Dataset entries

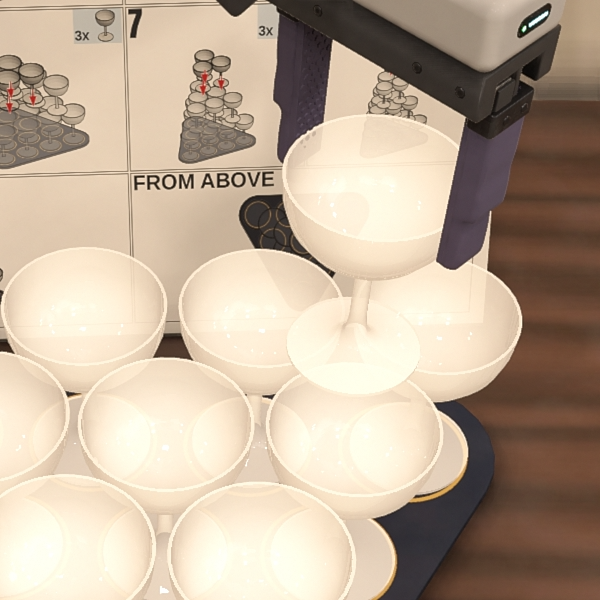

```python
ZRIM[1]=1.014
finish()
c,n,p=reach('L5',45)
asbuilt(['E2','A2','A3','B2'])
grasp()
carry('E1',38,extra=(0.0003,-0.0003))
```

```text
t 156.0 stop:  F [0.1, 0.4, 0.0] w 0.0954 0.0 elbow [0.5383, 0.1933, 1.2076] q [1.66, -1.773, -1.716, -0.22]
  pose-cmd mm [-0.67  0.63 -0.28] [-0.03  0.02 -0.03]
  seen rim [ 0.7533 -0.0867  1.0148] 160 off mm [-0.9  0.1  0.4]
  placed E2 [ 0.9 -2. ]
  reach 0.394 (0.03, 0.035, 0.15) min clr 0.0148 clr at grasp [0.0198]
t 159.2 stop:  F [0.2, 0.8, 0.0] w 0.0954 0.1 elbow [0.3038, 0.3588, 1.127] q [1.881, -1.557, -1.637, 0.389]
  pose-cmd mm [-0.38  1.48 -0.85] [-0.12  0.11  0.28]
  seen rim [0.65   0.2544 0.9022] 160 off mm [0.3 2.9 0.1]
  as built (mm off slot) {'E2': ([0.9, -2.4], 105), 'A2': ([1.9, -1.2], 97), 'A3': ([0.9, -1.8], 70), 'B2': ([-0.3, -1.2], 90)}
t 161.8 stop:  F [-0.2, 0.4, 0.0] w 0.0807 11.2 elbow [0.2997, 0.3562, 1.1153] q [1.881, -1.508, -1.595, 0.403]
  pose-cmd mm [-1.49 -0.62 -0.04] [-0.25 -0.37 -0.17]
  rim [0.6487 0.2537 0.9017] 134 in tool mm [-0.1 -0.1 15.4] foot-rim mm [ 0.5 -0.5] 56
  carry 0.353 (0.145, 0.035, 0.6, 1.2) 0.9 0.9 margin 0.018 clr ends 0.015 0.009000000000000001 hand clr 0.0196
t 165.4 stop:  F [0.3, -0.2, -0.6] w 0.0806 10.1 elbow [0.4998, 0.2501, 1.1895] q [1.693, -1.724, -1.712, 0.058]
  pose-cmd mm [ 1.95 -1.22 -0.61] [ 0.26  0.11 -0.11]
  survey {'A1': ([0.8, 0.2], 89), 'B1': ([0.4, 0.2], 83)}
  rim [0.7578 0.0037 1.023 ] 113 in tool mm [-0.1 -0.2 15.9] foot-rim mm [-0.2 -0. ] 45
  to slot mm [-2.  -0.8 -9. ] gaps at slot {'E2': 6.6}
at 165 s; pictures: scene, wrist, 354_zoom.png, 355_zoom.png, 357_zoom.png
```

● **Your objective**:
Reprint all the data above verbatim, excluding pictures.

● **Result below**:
```python
ZRIM[1]=1.014
finish()
c,n,p=reach('L5',45)
asbuilt(['E2','A2','A3','B2'])
grasp()
carry('E1',38,extra=(0.0003,-0.0003))
```

```text
t 156.0 stop:  F [0.1, 0.4, 0.0] w 0.0954 0.0 elbow [0.5383, 0.1933, 1.2076] q [1.66, -1.773, -1.716, -0.22]
  pose-cmd mm [-0.67  0.63 -0.28] [-0.03  0.02 -0.03]
  seen rim [ 0.7533 -0.0867  1.0148] 160 off mm [-0.9  0.1  0.4]
  placed E2 [ 0.9 -2. ]
  reach 0.394 (0.03, 0.035, 0.15) min clr 0.0148 clr at grasp [0.0198]
t 159.2 stop:  F [0.2, 0.8, 0.0] w 0.0954 0.1 elbow [0.3038, 0.3588, 1.127] q [1.881, -1.557, -1.637, 0.389]
  pose-cmd mm [-0.38  1.48 -0.85] [-0.12  0.11  0.28]
  seen rim [0.65   0.2544 0.9022] 160 off mm [0.3 2.9 0.1]
  as built (mm off slot) {'E2': ([0.9, -2.4], 105), 'A2': ([1.9, -1.2], 97), 'A3': ([0.9, -1.8], 70), 'B2': ([-0.3, -1.2], 90)}
t 161.8 stop:  F [-0.2, 0.4, 0.0] w 0.0807 11.2 elbow [0.2997, 0.3562, 1.1153] q [1.881, -1.508, -1.595, 0.403]
  pose-cmd mm [-1.49 -0.62 -0.04] [-0.25 -0.37 -0.17]
  rim [0.6487 0.2537 0.9017] 134 in tool mm [-0.1 -0.1 15.4] foot-rim mm [ 0.5 -0.5] 56
  carry 0.353 (0.145, 0.035, 0.6, 1.2) 0.9 0.9 margin 0.018 clr ends 0.015 0.009000000000000001 hand clr 0.0196
t 165.4 stop:  F [0.3, -0.2, -0.6] w 0.0806 10.1 elbow [0.4998, 0.2501, 1.1895] q [1.693, -1.724, -1.712, 0.058]
  pose-cmd mm [ 1.95 -1.22 -0.61] [ 0.26  0.11 -0.11]
  survey {'A1': ([0.8, 0.2], 89), 'B1': ([0.4, 0.2], 83)}
  rim [0.7578 0.0037 1.023 ] 113 in tool mm [-0.1 -0.2 15.9] foot-rim mm [-0.2 -0. ] 45
  to slot mm [-2.  -0.8 -9. ] gaps at slot {'E2': 6.6}
at 165 s; pictures: scene, wrist, 354_zoom.png, 355_zoom.png, 357_zoom.png
```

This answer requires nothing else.